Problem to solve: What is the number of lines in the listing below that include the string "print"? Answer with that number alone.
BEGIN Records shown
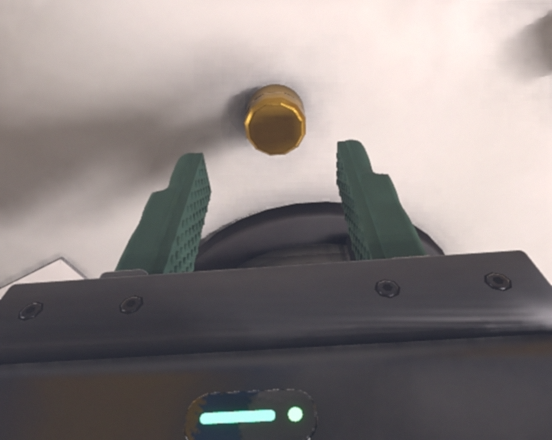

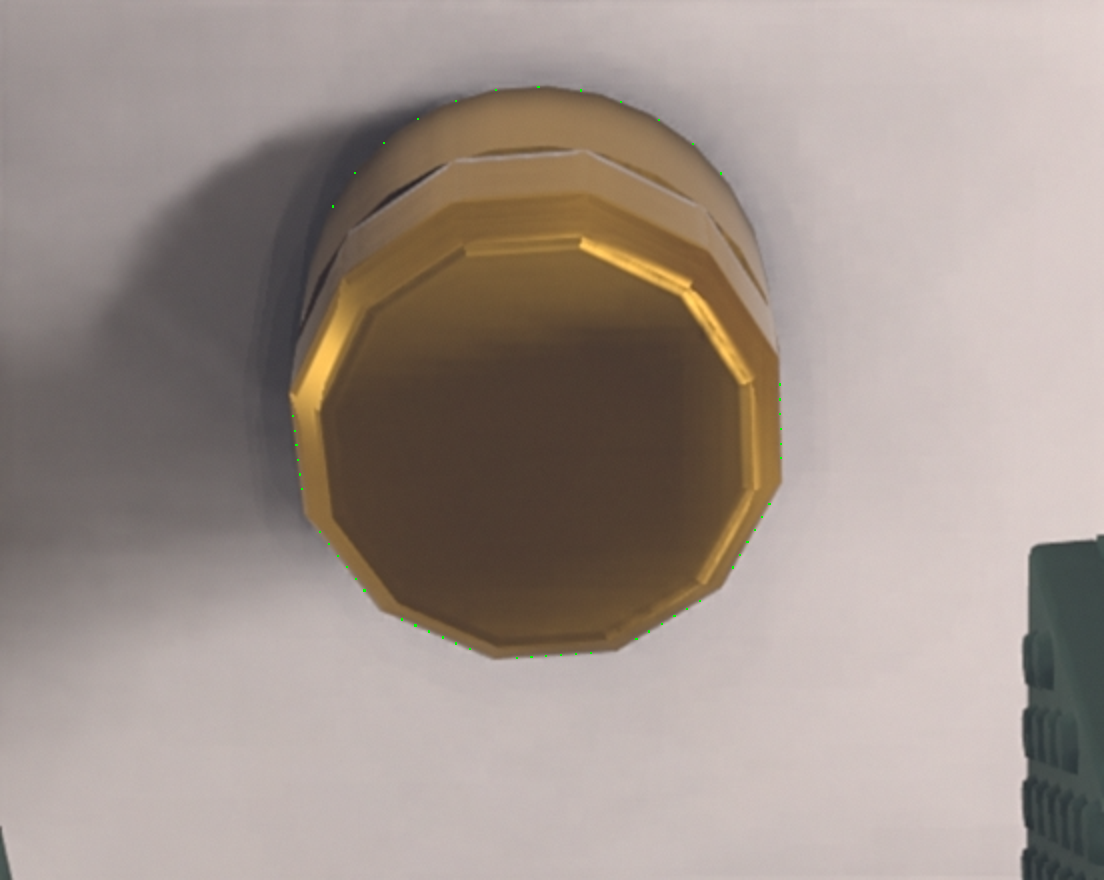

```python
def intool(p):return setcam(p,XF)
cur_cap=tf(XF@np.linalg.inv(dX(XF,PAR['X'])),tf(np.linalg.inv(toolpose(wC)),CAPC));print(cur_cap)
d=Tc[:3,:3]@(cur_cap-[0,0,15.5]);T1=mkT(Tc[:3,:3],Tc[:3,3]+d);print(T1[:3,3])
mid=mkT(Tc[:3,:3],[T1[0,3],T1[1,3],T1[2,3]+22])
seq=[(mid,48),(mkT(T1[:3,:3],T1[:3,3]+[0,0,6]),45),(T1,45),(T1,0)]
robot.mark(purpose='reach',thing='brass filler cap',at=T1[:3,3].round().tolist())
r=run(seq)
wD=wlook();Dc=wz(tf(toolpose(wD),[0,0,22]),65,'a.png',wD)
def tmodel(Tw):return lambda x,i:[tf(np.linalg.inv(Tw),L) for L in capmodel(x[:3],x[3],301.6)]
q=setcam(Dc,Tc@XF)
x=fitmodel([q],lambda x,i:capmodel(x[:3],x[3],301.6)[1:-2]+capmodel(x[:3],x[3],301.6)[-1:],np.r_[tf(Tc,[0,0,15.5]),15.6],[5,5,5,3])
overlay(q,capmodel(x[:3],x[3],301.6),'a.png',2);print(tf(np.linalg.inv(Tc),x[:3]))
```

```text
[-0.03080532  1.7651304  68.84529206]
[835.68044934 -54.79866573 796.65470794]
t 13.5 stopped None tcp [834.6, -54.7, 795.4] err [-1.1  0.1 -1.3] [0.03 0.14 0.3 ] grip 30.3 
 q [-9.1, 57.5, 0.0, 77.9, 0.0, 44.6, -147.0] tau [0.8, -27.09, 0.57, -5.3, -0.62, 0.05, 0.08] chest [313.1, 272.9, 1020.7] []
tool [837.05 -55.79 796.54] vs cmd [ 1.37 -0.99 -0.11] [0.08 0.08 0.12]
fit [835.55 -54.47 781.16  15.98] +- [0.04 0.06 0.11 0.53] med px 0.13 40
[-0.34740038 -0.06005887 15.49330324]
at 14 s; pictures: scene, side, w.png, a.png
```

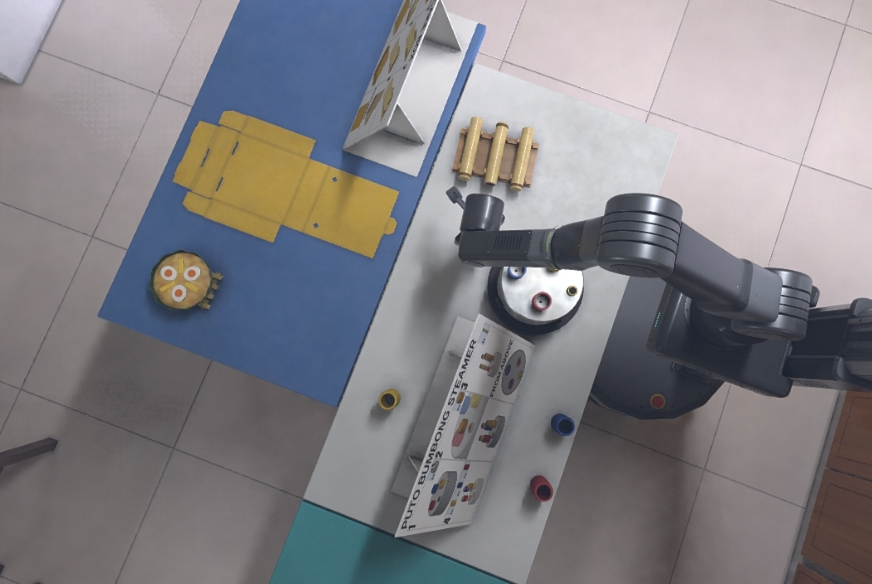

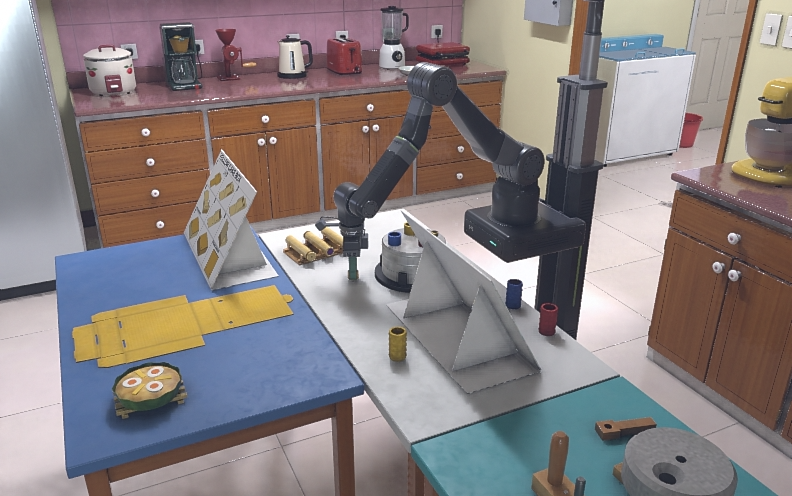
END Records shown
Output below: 3